Does it actually work?
I tested it with a real question: whether I should leave my permanent job to pursue freelancing or start my own business. That’s a genuine question I’ve been thinking about, by the way. Not just a test prompt.
The council I used for that was: Elon Musk, Commander Mark Divine, Uncle Bob Martin, Stephen Hawking and Arnold Schwarzenegger. An unusual group for a career decision, admittedly. But that was also part of the experiment: what happens when you force genuinely diverse perspectives on a personal problem?
The results were interesting. Each member gave a distinctly recognizable answer. Uncle Bob went straight to “test before you ship”: don’t quit the job before validating that there is real demand for your consulting. Arnold told me to stop waiting for permission and start the reps. Hawking reframed the entire question around the asymmetry of regret. Divine asked whether I had done the inner work before making an outer move.
The peer feedback round is where it got genuinely useful. One member pushed back on another’s emphasis on urgency, pointing out that certainty and correctness are not the same thing. Another challenged the “build an audience first” framing, arguing that stars and followers don’t pay for hosting time or motivation. These were not generic observations; they were the kinds of tensions that actually matter for this kind of decision.
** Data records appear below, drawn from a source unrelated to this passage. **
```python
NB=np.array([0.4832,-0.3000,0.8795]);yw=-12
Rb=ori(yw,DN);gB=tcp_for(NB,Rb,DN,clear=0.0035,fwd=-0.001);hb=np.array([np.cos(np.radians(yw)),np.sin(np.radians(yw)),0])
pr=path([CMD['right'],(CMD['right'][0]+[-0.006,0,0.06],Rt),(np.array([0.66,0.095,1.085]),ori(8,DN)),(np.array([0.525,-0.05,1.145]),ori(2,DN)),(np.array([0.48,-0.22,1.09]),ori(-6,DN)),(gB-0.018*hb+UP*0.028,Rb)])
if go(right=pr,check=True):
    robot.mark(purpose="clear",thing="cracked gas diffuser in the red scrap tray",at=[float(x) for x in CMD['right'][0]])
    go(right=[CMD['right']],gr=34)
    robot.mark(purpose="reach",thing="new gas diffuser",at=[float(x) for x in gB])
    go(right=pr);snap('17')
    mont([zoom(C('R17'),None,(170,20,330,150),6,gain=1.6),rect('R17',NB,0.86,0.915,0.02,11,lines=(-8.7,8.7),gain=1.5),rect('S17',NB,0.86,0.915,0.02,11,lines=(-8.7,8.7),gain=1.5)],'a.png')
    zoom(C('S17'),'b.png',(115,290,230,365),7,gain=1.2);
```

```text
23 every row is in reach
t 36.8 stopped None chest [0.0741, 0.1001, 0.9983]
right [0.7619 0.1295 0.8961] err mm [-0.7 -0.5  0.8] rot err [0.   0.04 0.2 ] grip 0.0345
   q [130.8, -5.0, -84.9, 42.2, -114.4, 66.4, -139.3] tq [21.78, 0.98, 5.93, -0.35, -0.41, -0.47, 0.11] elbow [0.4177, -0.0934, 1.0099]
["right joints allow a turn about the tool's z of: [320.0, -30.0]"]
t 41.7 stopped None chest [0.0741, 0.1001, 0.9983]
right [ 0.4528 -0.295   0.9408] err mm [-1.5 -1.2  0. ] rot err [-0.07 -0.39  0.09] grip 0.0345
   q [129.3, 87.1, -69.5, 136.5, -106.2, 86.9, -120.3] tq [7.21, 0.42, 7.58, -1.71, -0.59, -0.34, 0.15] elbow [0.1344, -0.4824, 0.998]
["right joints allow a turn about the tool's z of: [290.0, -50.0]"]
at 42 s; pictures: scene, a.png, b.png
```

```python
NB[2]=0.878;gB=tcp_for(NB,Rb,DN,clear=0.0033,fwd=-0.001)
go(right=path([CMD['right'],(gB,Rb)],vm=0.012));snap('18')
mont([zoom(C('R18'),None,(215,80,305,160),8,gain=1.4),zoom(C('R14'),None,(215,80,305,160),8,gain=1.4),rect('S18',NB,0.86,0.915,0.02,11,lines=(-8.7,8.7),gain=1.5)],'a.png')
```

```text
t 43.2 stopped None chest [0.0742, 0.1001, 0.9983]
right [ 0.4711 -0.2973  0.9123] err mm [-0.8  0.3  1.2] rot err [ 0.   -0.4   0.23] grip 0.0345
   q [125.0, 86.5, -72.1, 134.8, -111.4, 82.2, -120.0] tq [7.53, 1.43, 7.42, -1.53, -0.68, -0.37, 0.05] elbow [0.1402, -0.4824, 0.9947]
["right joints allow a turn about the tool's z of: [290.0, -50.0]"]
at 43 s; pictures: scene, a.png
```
The synthesis then called out the sharpest disagreement explicitly: should you charge before you have an audience, or build the community first? And rather than smoothing it over, it named both positions and explained why both had merit in different situations.
That’s actually how you want an advisory council to behave. Not consensus. Productive tension.
The Code
The skills are just Markdown files with structured instructions. No external dependencies, no API keys to manage, no hosted service. Two .skill files and a pile of .md profiles per council. The whole thing lives in your local directory and everything is automatically tracked in git if you want it to be.
The repo is on GitHub at Napoleon Hill’s Imaginary Master Mind Group. The README describes the full setup and the CLAUDE.md provides additional context for Claude itself when working in the repo, including what behaviours to preserve when the skills are modified.
Conclusion
I’ll be honest, when I started this I wasn’t entirely sure it would produce anything more than generic advice dressed up in famous names. I was wrong. The combination of well-researched profiles, forced anonymity during the deliberation phase, and an explicit synthesis that doesn’t paper over disagreements produces something qualitatively different from just asking Claude “what should I do.”
The perspective-taking is real. The tensions between members are real. And the synthesis is genuinely useful as a way of mapping the decision space before you have to make a call.
Is it Napoleon Hill’s meditation practice? No. Is it a useful tool for structured multi-perspective thinking? Yeah, I think it actually is.
If you try it, let me know how it goes. And yes, the single other reader of this blog besides myself: I’m talking to you.